Это ничего не давало для раскручивания «Дела» против комдива Владимира Николаева. Зато чуть прояснило ситуацию для следователей из Комиссии по розыску особо уполномоченного Павла Берестова. И тут же опытнейшие следопыты с Лубянки были направлены в село Вересковку.

Только никакого села там не оказалось. Возможно специалисты по розыску и умели брать след, но как раз следа-то там и не было. И села-то с этим названием там отродясь не существовало (Наталья называла так Хлопово по детской привычке), да и город разросся, поглотив соседние деревни.

Тогда доложили по команде, оттуда сведения поступили в другую команду, которая, поковырявшись в бумагах, разыскала сосланную на три года заведующую фельдшерским пунктом Анастасию Вересковскую. Это был слабый отпечаток утерянного следа, но в лагерь, где она содержалась, все же выехал некий представитель Органов.

Представившись и успокоив несколько растерянную Настю, представитель сказал:

— Я потревожил вас с единственной целью уточнить состав вашей семьи. Точнее — семьи Вересковских. Мы намерены учесть потери перед переписью населения. Чисто статистические данные.

— У нас была большая семья, — Настя вздохнула. — Два брата, три сестры, отец с матерью. Из сестер, кажется, я осталась одна. Мама умерла, отец, вероятно, тоже. А братья… Про старшего, Александра, ничего не знаю, а младший — Павел, мне несколько раз писал. Правда, в первом письме он подписался Павлом Берестовым, сказав, что это — служебный псевдоним. Но это, как он выразился, для служебного пользования, он по-прежнему считает себя Вересковским.

Этот разговор ничего не дал для хотя бы намеков о комдиве Николаеве. Но Комиссии по поискам особо уполномоченного Берестова придал известный импульс ради продолжения работы.

И вновь завертелась обильная секретная переписка. Снова и снова всплывали географические точки активной деятельности особо уполномоченного Берестова. Станция Просечная, телеграммы по различным адресам, в том числе и на городок Заборна. Именно там при взрыве моста, отважно осуществленного неким Иваном Колосовым и был уничтожен бандитский бронепоезд.

И в конце концов старательные следопыты вышли на телеграфиста, который под угрозой браунинга передал телеграмму, чтобы этот бронепоезд попытались задержать именно на Просечной.
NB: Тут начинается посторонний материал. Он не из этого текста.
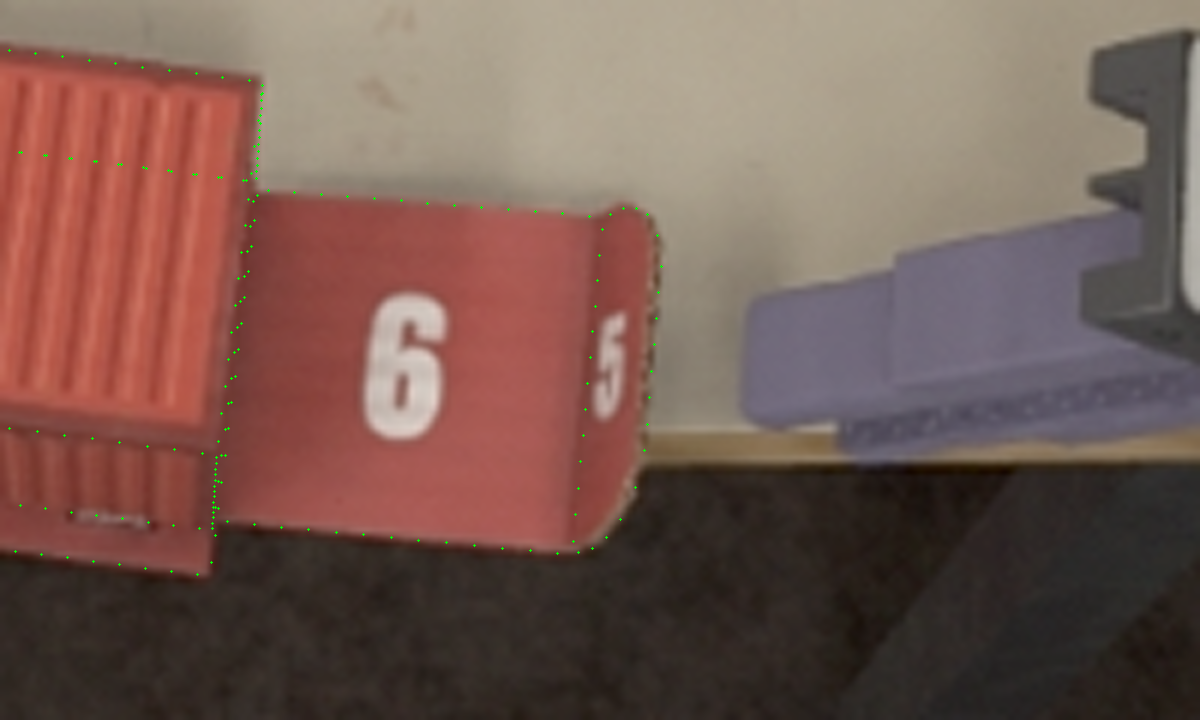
Телеграфист оказался настолько перепуганным эти требованием, что хорошо запомнил лицо человека, угрожавшего ему пистолетом.
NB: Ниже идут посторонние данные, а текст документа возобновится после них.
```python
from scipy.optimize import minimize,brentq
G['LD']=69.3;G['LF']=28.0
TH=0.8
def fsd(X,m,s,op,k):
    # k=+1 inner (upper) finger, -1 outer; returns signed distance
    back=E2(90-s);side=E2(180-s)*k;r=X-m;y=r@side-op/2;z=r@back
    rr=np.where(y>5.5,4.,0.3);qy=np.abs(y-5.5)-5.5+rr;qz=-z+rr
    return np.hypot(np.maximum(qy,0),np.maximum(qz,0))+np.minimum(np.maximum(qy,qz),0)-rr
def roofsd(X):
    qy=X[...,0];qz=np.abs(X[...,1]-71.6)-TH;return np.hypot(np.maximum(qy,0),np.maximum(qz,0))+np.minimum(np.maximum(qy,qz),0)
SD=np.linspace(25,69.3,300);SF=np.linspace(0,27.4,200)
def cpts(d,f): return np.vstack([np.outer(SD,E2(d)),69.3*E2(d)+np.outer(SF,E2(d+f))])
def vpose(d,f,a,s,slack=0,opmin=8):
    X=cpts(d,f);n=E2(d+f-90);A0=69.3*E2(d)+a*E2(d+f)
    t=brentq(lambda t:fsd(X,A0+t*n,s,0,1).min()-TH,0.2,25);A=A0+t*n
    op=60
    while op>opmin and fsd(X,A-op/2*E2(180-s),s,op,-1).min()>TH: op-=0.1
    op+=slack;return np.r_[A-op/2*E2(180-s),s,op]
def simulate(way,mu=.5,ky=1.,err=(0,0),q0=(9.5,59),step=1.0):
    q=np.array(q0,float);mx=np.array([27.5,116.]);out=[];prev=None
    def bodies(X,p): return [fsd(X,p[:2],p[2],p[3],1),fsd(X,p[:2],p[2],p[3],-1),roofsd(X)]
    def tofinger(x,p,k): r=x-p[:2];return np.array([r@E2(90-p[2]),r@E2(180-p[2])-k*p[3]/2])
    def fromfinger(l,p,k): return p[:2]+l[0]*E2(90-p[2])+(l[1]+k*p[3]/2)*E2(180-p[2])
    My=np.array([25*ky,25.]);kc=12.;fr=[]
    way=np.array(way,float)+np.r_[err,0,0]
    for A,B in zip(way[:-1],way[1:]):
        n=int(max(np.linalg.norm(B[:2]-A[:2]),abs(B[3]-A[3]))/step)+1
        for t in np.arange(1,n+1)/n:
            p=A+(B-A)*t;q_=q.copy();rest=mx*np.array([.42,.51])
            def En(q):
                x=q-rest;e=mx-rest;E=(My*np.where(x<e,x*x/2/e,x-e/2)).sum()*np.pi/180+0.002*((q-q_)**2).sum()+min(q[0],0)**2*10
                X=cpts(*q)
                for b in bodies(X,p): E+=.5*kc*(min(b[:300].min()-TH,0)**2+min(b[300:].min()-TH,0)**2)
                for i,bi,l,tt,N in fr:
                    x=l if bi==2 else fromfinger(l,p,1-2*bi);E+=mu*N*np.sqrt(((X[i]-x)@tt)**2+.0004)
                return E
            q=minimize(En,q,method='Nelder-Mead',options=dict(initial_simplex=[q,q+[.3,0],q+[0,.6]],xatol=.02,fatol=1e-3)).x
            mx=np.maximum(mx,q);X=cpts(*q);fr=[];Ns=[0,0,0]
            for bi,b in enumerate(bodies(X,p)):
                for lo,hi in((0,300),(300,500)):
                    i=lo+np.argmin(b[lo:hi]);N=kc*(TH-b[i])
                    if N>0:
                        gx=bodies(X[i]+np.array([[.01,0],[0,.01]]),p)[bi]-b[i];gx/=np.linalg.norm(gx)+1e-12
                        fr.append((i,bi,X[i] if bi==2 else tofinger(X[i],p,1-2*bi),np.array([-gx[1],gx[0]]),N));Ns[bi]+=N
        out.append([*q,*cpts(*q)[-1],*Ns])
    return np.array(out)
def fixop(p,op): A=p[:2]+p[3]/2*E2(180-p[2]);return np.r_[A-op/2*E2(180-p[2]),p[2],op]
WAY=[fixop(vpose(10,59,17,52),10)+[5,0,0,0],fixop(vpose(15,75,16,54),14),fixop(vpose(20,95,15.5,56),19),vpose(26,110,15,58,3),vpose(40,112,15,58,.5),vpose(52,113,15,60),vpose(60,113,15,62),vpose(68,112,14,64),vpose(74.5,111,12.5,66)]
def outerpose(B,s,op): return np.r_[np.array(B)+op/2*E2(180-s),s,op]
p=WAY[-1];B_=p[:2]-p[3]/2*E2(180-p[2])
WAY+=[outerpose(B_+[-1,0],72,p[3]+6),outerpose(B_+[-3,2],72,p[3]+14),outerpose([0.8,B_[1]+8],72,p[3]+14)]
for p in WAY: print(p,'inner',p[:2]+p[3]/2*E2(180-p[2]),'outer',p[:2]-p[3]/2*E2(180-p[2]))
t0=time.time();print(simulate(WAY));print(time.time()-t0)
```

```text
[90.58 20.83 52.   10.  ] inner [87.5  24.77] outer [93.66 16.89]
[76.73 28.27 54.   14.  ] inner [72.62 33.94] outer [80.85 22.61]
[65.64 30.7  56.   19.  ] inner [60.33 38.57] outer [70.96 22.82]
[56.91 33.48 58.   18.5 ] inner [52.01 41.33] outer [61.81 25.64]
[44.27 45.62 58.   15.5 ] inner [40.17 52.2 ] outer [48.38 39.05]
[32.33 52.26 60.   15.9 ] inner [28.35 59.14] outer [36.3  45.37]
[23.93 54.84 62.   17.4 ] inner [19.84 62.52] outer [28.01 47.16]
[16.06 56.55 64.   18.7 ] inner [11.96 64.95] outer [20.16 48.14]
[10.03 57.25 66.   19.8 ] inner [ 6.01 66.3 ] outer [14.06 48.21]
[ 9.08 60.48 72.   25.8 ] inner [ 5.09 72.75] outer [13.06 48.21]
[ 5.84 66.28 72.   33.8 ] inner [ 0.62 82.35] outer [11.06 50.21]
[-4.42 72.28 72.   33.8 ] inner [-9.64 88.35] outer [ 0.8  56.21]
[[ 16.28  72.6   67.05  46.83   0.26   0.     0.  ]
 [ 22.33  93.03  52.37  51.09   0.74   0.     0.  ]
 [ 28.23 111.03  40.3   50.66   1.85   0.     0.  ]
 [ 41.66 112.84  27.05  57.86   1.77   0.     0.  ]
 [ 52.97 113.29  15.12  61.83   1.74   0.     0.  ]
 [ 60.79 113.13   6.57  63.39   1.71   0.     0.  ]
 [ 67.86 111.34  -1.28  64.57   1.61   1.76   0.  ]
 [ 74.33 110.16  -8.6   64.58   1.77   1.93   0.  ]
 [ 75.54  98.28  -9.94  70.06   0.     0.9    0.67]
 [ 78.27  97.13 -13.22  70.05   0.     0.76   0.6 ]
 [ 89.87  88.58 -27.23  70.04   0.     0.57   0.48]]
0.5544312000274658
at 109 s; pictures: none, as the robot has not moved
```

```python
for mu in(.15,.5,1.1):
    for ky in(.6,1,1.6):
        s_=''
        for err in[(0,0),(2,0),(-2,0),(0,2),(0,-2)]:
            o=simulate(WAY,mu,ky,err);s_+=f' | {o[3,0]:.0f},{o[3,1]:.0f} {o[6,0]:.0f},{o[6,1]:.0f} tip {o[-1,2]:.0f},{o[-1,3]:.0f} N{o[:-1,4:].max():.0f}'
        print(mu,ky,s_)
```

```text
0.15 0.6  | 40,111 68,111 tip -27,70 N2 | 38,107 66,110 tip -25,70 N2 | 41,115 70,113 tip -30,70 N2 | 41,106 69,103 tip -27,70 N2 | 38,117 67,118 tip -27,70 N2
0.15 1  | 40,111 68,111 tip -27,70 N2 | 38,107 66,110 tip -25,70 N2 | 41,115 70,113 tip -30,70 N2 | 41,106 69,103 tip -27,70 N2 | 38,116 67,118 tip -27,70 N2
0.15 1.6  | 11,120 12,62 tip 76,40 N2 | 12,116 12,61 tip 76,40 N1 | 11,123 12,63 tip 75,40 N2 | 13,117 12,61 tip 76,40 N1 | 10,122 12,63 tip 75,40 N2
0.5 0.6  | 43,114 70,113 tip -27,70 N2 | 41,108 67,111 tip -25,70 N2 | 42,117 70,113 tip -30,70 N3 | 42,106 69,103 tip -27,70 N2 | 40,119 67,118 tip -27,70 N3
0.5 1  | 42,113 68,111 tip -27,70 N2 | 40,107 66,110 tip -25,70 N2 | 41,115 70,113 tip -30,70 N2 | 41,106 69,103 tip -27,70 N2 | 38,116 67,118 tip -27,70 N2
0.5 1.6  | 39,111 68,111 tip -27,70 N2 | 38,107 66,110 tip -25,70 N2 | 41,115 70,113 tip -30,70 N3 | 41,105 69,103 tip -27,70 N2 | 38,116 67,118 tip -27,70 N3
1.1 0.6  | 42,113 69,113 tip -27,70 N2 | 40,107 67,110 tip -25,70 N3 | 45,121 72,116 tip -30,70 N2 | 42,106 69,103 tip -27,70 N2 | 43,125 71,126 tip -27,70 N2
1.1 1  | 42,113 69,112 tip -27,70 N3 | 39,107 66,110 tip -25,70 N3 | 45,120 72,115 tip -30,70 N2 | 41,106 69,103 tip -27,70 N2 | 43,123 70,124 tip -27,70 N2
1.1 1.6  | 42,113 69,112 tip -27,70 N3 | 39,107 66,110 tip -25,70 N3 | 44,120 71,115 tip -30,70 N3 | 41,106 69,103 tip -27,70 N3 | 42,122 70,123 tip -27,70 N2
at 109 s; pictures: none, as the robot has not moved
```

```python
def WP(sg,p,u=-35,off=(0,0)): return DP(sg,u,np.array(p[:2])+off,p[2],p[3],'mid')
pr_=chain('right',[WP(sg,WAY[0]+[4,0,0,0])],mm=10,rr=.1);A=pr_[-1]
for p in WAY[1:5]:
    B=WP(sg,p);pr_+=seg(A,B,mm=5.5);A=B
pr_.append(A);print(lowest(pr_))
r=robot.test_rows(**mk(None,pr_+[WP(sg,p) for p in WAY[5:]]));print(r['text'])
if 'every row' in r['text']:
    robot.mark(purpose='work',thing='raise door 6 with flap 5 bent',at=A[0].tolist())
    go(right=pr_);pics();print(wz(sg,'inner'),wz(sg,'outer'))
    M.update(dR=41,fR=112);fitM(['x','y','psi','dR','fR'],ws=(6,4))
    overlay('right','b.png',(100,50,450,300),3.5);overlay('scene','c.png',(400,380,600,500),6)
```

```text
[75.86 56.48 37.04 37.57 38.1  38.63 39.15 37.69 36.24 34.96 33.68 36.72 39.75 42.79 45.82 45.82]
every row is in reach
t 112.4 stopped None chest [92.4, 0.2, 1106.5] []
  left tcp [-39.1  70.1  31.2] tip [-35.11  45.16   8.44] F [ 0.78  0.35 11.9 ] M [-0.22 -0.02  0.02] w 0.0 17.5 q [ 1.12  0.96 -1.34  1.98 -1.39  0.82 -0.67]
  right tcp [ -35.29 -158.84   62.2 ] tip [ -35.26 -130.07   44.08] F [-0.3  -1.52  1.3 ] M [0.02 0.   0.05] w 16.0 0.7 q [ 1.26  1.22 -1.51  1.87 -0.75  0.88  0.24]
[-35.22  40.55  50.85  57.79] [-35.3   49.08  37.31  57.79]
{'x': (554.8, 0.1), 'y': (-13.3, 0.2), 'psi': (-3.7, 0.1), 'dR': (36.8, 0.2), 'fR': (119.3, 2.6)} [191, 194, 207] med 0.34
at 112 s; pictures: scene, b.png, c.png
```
Далее члены Комиссии занялись самой станцией Просечная. И начальник охраны станции с удовольствием поведал о бое с бронепоездом и предательстве соседнего отряда в помощи. А потом — и о Павле Берестове, под командой которого он не только оказал содействие особо уполномоченному в наказании командования сводного полка за отказ в помощи, но и остался его другом.

— Письмо написал, — с гордостью поведал он. — В Крым приглашает. У его жены в Гурзуфе — собственный дом.

Дальнейшее было делом техники. Через неделю Крымские чекисты доставили в Москву особо уполномоченного Павла Берестова.

Дело о самозванце рассматривала специальная Коллегия Наркомата Внутренних Дел. Павел держался не только спокойно и с достоинством, но даже и с некоторым вызовом.

— На юге России не было ни одного чекиста, и в этом причина, почему я рискнул присвоить себе это высокое звание. Не будь его у меня, и бандитский бронепоезд, и Тамбовское восстание принесли бы нашей стране куда больше горя и несчастья. Я уже не говорю о борьбе с кулачеством…

Коллегия при одном воздержавшимся приняла окончательное решение. Признав непозволительным деянием самовольное принятие решений под прикрытием присвоенного самому себе высокого звания особо уполномоченного, она постановила признать его действия, исходя из сложившейся на юге страны обстановки. Исходя из этого, Коллегия решила объявить Павлу Берестову благодарность, присвоить ему командирское звание, а награды, выданные самим товарищем Дзержинским, как Почетный знак и именной маузер, считать наградами вполне им заслуженными.